How to maximize the impact of your sample

  • Bring it up early. Tell your surgeon/oncologist you’re interested in donating to research/biobanking before the procedure date.
  • Ask for coordination. If multiple teams need samples, they should plan together so each slice is used efficiently.
  • Consider multi-timepoint blood draws. Longitudinal liquid biopsies help scientists understand how tumors change.
  • Share your story. Clinical context (medications, prior therapies, symptoms) adds crucial meaning to lab data.

What to expect (realistically)

  • Not every sample can do every test. Small biopsies or heavily treated tissue may limit some analyses.
  • Organoids may not always grow, and growth can be slow, especially for low-grade NETs.
  • Research results are usually not immediate and often aren’t returned to your medical record unless performed in a certified clinical lab.

Common myths—cleared up

  • “If I donate tissue, I’ll have less for diagnosis.”
    Pathology gets what it needs first. Research uses excess tissue or pre-planned extra cores when safe.
  • “Research samples reveal my identity.”
    Studies use coded, de-identified samples. Personal details are protected by strict ethics and data-sharing rules.
  • “Only tumor tissue matters.”
    Blood (and sometimes normal tissue nearby) is key to understanding the immune response and building better non-invasive tests.

Bottom line

In neuroendocrine cancer research, the quality of the science begins at the bedside: good methods lead to better medicine. The way your tissue and blood are collected, documented, and shared determines what scientists can learn and how fast that learning helps patients. By asking a few focused questions and opting into biobanking when it’s right for you, you become a co-author of future breakthroughs.

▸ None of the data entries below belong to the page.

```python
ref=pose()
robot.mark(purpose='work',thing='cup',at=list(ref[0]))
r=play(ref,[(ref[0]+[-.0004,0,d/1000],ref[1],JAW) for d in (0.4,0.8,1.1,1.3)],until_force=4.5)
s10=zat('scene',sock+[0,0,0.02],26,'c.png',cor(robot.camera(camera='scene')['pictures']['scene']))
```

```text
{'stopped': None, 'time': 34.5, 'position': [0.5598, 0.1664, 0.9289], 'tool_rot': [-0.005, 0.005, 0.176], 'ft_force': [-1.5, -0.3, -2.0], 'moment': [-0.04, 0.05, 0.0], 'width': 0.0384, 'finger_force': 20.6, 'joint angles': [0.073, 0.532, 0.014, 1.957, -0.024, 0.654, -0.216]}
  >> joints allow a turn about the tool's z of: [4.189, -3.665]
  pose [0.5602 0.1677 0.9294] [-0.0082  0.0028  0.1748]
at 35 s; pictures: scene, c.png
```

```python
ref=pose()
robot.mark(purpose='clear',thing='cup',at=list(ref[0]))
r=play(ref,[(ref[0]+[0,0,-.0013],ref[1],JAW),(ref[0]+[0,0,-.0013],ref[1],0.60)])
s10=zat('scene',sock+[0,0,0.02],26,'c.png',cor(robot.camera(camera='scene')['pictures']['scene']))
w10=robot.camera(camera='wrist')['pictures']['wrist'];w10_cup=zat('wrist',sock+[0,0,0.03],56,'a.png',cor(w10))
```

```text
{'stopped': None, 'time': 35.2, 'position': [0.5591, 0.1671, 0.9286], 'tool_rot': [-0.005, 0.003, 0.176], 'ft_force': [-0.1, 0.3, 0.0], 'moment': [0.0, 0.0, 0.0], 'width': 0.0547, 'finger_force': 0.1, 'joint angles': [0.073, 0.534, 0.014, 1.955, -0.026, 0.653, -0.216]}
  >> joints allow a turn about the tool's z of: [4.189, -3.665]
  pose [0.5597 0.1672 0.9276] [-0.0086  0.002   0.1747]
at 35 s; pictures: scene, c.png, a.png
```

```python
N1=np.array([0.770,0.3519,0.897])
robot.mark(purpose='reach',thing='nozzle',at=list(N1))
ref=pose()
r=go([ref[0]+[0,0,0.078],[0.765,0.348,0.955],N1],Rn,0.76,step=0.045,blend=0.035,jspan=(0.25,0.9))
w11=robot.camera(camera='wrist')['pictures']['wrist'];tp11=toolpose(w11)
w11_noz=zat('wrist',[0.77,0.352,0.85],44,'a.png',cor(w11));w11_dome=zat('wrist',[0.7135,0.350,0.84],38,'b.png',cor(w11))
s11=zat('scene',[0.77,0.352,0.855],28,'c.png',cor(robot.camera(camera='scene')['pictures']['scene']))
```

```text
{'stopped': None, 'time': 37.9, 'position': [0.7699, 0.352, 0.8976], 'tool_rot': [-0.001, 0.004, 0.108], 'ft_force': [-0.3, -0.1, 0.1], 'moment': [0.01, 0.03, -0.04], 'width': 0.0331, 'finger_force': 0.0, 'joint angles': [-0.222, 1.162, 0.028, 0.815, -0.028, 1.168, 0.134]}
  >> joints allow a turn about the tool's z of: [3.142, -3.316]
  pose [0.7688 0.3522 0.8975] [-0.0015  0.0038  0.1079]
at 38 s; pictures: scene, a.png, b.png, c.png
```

If you’re a patient who wants to help accelerate neuroendocrine cancer research, there are several responsible ways to make your samples count:

  • Ask your care team whether your hospital participates in a biobanking program or clinical trial that collects tissue and blood for research. 
  • Explore active clinical trials that include tissue or liquid biopsy collection. You can find these at ClinicalTrials.gov by searching for “neuroendocrine tumor” or “neuroendocrine carcinoma” and filtering for studies that mention biopsy, tissue collection, or biobank.
  • Donate leftover tissue through Pattern.org — a nonprofit platform that allows patients to directly and safely contribute their leftover tumor tissue and blood to cancer research centers. Pattern.org coordinates with your hospital after diagnostic needs are met and covers all shipping and logistics. For many patients, Pattern.org is the simplest way to ensure your tissue reaches scientists working to develop better diagnostics and treatments for neuroendocrine cancer.
  • Talk with your treating team early, before a biopsy or surgery, about your interest in supporting research, so the appropriate permissions and handling steps can be arranged ahead of time.

NETRF does not collect or store tissue samples, nor can we coordinate individual donations or retrieval from hospitals. Our role is to fund, connect, and amplify the scientists and biobanks that make use of these precious materials. But the choice to share your samples, whether through your care center, a clinical study, or a platform like Pattern.org, can help unlock discoveries that improve care for every person living with neuroendocrine cancer.

Good methods begin with good samples — and good samples begin with you.